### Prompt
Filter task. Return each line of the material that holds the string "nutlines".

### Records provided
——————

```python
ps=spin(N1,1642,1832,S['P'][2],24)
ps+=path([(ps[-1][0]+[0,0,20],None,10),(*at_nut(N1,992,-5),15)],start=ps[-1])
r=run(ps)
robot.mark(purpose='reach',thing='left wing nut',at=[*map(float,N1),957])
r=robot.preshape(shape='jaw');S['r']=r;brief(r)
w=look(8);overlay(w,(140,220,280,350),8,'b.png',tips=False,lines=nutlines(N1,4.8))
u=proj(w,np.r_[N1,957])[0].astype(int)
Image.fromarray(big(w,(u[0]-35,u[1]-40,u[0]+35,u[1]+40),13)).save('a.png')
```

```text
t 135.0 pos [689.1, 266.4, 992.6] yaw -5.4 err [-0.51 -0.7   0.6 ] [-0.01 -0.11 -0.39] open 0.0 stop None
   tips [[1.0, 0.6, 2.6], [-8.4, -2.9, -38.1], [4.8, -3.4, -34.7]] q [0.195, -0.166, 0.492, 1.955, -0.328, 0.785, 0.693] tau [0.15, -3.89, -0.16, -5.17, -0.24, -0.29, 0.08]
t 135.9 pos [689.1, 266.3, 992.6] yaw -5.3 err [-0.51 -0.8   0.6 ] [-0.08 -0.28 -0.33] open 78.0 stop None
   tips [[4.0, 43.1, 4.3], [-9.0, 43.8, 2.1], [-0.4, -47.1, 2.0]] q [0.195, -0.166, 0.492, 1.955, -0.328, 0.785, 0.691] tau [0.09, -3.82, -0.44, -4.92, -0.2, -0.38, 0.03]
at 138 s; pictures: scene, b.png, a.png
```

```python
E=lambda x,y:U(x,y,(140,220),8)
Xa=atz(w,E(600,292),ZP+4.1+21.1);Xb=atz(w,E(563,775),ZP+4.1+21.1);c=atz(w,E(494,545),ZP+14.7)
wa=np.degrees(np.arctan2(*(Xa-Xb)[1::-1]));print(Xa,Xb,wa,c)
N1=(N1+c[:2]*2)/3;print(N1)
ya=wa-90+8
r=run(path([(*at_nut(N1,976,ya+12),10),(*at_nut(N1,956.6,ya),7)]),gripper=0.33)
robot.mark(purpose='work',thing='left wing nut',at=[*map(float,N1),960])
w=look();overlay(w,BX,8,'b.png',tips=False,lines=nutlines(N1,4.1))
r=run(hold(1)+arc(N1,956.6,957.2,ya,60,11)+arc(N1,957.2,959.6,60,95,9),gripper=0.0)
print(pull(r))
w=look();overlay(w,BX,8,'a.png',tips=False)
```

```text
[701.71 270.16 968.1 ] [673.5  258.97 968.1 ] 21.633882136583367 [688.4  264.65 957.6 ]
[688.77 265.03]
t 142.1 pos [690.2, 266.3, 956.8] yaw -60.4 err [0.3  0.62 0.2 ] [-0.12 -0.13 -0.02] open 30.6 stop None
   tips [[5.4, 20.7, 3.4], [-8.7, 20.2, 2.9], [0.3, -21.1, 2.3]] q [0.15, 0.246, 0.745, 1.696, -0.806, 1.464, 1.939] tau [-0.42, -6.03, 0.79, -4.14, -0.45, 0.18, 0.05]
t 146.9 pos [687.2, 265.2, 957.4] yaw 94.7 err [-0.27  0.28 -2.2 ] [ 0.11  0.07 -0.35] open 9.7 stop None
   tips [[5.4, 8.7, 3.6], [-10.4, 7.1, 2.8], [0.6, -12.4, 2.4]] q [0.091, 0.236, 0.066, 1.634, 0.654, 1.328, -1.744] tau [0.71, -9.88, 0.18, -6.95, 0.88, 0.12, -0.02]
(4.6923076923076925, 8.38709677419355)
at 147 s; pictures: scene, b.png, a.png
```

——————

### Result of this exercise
w=look(8);overlay(w,(140,220,280,350),8,'b.png',tips=False,lines=nutlines(N1,4.8))
w=look();overlay(w,BX,8,'b.png',tips=False,lines=nutlines(N1,4.1))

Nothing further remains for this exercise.